退去時の原状回復と費用負担について

Poste date: 2018年12月14日

家を借りる時の賃貸借契約では、退去時の原状回復について定められており、殆どの契約で『借主は物件を原状に復して明け渡すものとする。』と記載されております。 この原状回復の費用における貸主と借主の負担額について、トラブルが発生することがあります。国土交通省は、こうしたトラブルの未然防止のため、原状回復の費用負担のあり方についてガイドラインを出しており、一般的にはこのガイドラインを基準に原状回復費用の精算が行われています。

賃貸借期間中に、入居者が物件に傷や汚れを付けたり、故意・過失で壊してしまったりすることはよくあることです。但し、日本の法律では、借主には善良なる管理者の注意義務があるとされており、借りている物件は常識をもって注意しながら使うと定められております。
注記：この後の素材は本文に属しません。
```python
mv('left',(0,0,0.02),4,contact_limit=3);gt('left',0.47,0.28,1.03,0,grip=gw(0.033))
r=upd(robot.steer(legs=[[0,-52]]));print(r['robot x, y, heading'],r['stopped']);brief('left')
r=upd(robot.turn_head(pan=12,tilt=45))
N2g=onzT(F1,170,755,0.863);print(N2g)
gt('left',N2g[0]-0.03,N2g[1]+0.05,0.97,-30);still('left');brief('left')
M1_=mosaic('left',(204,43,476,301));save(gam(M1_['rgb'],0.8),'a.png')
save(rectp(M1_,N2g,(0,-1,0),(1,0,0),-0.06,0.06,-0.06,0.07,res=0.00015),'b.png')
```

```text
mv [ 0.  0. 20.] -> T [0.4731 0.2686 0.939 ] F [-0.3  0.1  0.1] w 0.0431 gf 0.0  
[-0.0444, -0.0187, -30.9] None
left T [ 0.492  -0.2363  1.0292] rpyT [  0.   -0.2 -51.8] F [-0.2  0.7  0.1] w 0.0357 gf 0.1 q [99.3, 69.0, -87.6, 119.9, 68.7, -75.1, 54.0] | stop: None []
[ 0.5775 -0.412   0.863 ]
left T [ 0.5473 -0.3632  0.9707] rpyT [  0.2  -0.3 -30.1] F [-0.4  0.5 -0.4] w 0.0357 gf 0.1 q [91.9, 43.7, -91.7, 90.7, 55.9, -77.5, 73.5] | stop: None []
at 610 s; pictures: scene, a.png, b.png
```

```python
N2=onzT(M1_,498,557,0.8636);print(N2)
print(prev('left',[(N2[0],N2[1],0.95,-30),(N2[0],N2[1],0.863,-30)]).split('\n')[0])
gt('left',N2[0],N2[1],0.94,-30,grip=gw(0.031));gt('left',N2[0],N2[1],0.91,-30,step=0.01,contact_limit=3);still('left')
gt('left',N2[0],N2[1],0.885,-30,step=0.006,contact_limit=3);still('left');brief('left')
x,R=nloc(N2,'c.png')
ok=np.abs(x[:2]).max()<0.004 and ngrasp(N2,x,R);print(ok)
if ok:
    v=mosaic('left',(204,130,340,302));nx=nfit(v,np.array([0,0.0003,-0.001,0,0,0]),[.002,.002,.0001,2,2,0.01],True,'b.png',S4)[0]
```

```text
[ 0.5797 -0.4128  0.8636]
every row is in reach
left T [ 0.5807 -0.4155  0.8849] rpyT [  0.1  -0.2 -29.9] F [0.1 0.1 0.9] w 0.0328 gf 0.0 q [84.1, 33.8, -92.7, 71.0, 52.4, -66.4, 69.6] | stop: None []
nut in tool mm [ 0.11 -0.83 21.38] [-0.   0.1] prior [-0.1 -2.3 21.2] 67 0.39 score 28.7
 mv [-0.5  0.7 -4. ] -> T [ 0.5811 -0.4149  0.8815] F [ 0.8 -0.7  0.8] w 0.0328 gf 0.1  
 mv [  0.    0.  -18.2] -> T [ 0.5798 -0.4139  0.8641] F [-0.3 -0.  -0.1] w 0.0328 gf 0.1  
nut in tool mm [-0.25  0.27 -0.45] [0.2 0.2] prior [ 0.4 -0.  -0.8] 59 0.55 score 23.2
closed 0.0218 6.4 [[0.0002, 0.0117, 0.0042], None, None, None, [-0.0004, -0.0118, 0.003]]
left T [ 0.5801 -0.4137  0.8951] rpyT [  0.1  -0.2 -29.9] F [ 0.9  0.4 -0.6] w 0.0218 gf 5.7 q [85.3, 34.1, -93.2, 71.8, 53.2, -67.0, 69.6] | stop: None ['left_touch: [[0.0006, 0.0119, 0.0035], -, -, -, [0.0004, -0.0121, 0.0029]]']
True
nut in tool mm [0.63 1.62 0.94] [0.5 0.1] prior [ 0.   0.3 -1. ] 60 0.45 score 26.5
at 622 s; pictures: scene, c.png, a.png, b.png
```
ここでは、どのようなケースがどちらの負担になるのか、例を挙げて説明致します。

 



原状回復とは

ガイドラインでは、「賃借人の居住、使用により生じた建物の劣化又は損耗等のうち、賃借人の故意・過失、善管注意義務違反、その他通常の使用を超えるような使用による損耗・毀損を復旧すること」とし、その費用は借主の負担と定義しています。
たとえば、

・ タバコによる壁や天井のヤニ汚れ
・ 飲みこぼしなどによるカーペットや床の染み
・ 引っ越し作業中などで生じた引っかき傷
・ 掃除を怠ったことによるカビや台所の油汚れなど
・ 下地ボードの張り替えが必要な程度のくぎやネジ穴
・ 結露を放置したことによるカビやシミ
・ ペットにより柱等にキズが生じ、または臭いが付着している場合
  (ペット可の賃貸物件の多くは、入居時の条件として敷金1か月積み増し、かつ、積み増した1か月分は退去時に償却されるとした条件で契約が結ばれることが多い。)

  


但し、経年変化、通常の使用による損耗等の修繕費用は、賃料に含まれるものとしています。
たとえば、

・ 日照などで生じた床や壁紙の黄ばみ・変色
・ 壁に張ったポスター等による変色
・ 家具を置いたことによる床の凹みや設置跡
・ テレビや冷蔵庫を置いたことによる壁紙の黒ずみ(電気焼け)

このように、日常生活において避けられない物件の傷や汚損、自然の経年劣化などは、貸主の負担となります。



居住年数の考慮


ガイドラインでは、賃借人の故意又は過失によって建物を毀損して賃借人が修繕費を負担しなければならない場合であっても、居住年数が多いほど負担割合を減少させる(「物の価値は年数の経過によって減少していく」)という考え方を採用しています。例えばクロスやカーペットなど、借主が負担すべき張替え費用も下がっていく(新品時を100%として、毎年約16%の割合で減っていく)ことになります。



退去時の清掃費用についての特約


専門的な業者によるハウスクリーニング費用に関して、ガイドラインでは貸主の負担であるべきという考え方ですが、現状では、賃貸借契約において、あらかじめハウスクリーニング費用を退去時に敷金から引く旨を明記しているケースが一般的です。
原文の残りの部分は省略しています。